Prove that if X is compact and Y is Hausdorff then a continuous bijection

[madness]

Homework Statement

Prove that if X is compact and Y is Hausdorff then a continuous bijection f: X \longrightarrow Y is a homeomorphism. (You may assume that a closed subspace of a compact space is compact, and that an identification space of a compact space is compact).

Homework Equations

A space X is compact if every open cover {\left{ U_{\lambda} | \lambda \in \Lambda \right}} , \cup U_{\lambda} = X.
A space is Hausdorff if for any pair of distinct points x,y in Y, there exist open sets separating them.

The Attempt at a Solution

Going on the hint of what I can assume, I define the equivalence class x~x' if f(x) = f(x'), with projection p(x) = [x]. Then f = gp: X -> X/~ -> Y. It may be easier to prove p and g are homeomorphisms than f. The identification space is compact, and so is any closed subset. We are given that f is a continuous bijection, so only need to show that f inverse is continuous, ie f(U) is open for any U open, or perhaps more easily that f(C) is closed for C closed in this case. A compact subset of a Hausdorff space is closed, so if I can prove that p maps a compact space to a compact space then I think I've proved p is a homeomorphism.
Then I would need to prove g.

 

[rasmhop]

I must admit that I don't really see why you would use the identification space. I don't think that your identification will help much because f is injective so f(x)=f(x') imply x=x' which means that ~ is just equality and therefore X is naturally homeomorphic to X/~ by the correspondence x \leftrightarrow \{x\}. Thus proving g a homeomorphism is pretty much the same as proving f a homeomorphism.

Anyway the way I would do it without identification spaces is to realize that a continuous function maps compact subspaces to compact subspaces in general (either refer to your book or show it directly by considering a covering of f(C) where C compact, taking pre-images of the covering, using compactness to find a finite subcover of the pre-images and then finally using this to get a finite subcover of f(C)) and then simply assume C \subseteq X is closed and show:
C closed => C compact => f(C) compact => f(C) closed.

 

[madness]

Yeah you're right about my identification space, I didn't think about that.
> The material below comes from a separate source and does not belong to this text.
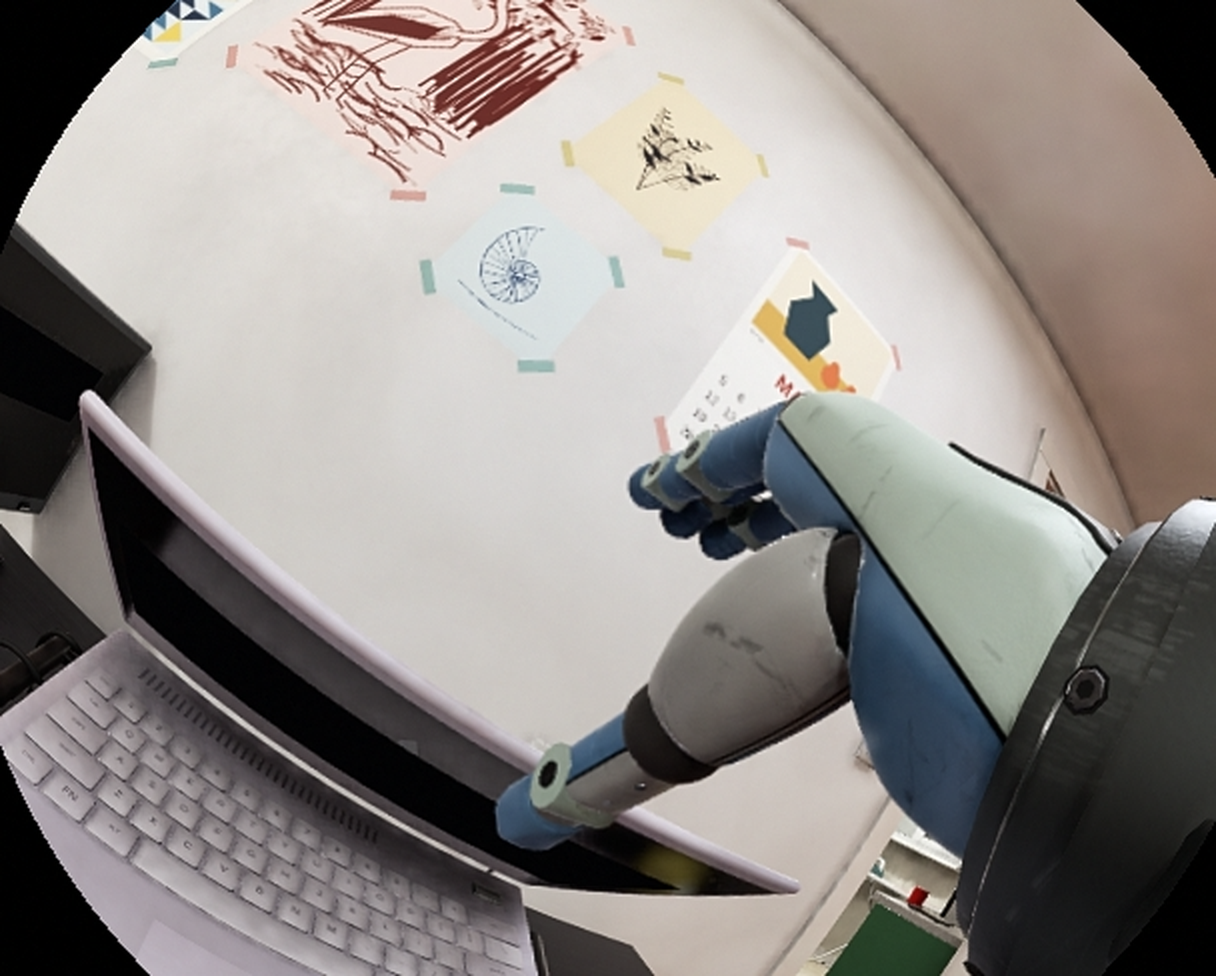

I think I was already going in the direction of showing compact spaces map to compact spaces, I'll try you're suggestion.

 

[madness]

Ok I copied the structure of an earlier proof and it seems straight forward:
Take a compact subspace C in X. Let U be an open covering of f(C) with sets U_{\lambda}. Define an open covering V of C by taking V_{\lambda} = f^{-1} \left( U_{\lambda} \right). Note that the openness of V relies on the continuity of f, and the fact that it covers C relies on the fact that f is bijective. Now taking a finite refinement of V gives a finite refinement of U, so f(C) is compact.

If C is closed, then C is compact in X. If f(C) is compact then f(C) is closed in Y, since Y is Hausdorff. So f(C) is closed for every C closed. Hence f inverse is continuous.

Does that look ok?

 

[rasmhop]

Does that look ok?

Yes except for one minor detail:

and the fact that it covers C relies on the fact that f is bijective.

You don't use the bijectiveness here. If x \in C, then f(x) \in f(C) so there exists some \lambda such that f(x) \in U_\lambda because U is a covering of f(C), and then x \in f^{-1}(U_\lambda) = V_\lambda. Thus the pre-images \{V_\lambda\} cover C whether f is bijective or not. Apart from that it's good.

 

[madness]

My definition of a covering is that the union of the V_{\lambda} is strictly equal to C, not a subset. It may be that all the x in C are covered, but if the map is not injective then f^{\left (-1) \right} could give out more elements than are in the set C. Otherwise the bijective property would be used. Now I realized I only used injectivity, I wonder if surjectivity is necessary?

 

[rasmhop]

My definition of a covering is that the union of the V_{\lambda} is strictly equal to C, not a subset. It may be that all the x in C are covered, but if the map is not injective then f^{\left (-1) \right} could give out more elements than are in the set C. Otherwise the bijective property would be used. Now I realized I only used injectivity, I wonder if surjectivity is necessary?

In that case: Yes you used it, but you don't need it. As you have observed f^{-1}(U_\lambda) is open in X, so V_\lambda' = f^{-1}(U_\lambda) \cap C is open in C given the subspace topology, so C is covered by \{V_\lambda'\} but of course for this problem it doesn't really matter since you know that f is bijective.